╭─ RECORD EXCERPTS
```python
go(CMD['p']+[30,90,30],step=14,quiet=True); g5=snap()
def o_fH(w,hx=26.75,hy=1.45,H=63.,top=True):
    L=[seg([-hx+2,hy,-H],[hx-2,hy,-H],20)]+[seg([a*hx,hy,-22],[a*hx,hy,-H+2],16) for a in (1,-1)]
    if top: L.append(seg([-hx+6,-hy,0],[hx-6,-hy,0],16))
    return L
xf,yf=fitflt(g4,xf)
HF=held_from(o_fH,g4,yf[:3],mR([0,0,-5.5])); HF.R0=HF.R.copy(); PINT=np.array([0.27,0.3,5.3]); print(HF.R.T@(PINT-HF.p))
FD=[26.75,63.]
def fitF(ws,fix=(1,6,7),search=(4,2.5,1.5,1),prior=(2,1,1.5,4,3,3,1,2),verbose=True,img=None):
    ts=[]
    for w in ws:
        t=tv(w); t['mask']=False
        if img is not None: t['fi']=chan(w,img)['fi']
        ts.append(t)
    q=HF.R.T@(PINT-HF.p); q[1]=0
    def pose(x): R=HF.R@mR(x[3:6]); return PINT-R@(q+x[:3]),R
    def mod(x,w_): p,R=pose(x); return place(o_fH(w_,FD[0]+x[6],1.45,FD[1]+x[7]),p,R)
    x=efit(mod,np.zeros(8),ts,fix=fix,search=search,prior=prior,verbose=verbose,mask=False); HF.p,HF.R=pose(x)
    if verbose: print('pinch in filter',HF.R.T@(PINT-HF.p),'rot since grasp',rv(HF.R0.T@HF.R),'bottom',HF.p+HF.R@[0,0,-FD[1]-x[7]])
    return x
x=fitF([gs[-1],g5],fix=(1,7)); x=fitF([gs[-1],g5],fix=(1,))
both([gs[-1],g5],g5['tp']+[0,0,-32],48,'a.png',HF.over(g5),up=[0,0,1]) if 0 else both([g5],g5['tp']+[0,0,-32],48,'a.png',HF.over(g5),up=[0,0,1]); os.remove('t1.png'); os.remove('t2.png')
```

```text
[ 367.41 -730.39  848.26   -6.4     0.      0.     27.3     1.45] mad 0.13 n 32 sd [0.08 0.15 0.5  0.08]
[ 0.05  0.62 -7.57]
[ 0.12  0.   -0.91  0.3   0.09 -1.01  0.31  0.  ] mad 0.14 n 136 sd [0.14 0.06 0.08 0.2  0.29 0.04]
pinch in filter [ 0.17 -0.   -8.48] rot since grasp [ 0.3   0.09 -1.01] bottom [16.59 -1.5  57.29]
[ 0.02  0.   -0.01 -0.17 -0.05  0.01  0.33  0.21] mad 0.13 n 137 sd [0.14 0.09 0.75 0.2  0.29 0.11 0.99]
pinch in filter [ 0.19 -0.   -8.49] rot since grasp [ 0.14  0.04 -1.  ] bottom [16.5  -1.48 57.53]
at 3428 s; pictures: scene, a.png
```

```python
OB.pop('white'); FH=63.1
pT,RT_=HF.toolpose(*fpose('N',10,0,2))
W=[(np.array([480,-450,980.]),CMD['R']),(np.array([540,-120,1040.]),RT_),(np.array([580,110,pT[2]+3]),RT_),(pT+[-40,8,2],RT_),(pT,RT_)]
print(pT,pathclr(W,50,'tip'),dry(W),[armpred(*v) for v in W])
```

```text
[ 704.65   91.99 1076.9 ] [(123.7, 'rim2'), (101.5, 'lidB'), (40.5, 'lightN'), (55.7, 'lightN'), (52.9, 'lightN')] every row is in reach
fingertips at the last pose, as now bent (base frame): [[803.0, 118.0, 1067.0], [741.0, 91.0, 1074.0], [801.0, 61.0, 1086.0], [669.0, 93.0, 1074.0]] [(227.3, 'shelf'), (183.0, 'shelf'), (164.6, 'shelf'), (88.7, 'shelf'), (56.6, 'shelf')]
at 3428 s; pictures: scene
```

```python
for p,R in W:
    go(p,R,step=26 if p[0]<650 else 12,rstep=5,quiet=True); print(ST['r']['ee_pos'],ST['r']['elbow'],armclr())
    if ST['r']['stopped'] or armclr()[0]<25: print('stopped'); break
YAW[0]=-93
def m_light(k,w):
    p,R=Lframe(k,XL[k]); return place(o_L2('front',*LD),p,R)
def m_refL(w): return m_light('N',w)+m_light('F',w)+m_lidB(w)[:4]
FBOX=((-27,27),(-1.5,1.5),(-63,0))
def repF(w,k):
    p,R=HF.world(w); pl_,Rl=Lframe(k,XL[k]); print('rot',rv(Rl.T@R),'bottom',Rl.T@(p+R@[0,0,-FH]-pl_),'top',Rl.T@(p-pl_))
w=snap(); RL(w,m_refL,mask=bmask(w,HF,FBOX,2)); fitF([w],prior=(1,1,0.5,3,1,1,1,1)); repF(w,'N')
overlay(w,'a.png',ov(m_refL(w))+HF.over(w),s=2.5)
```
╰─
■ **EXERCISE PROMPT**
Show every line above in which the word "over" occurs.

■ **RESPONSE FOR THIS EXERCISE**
both([gs[-1],g5],g5['tp']+[0,0,-32],48,'a.png',HF.over(g5),up=[0,0,1]) if 0 else both([g5],g5['tp']+[0,0,-32],48,'a.png',HF.over(g5),up=[0,0,1]); os.remove('t1.png'); os.remove('t2.png')
overlay(w,'a.png',ov(m_refL(w))+HF.over(w),s=2.5)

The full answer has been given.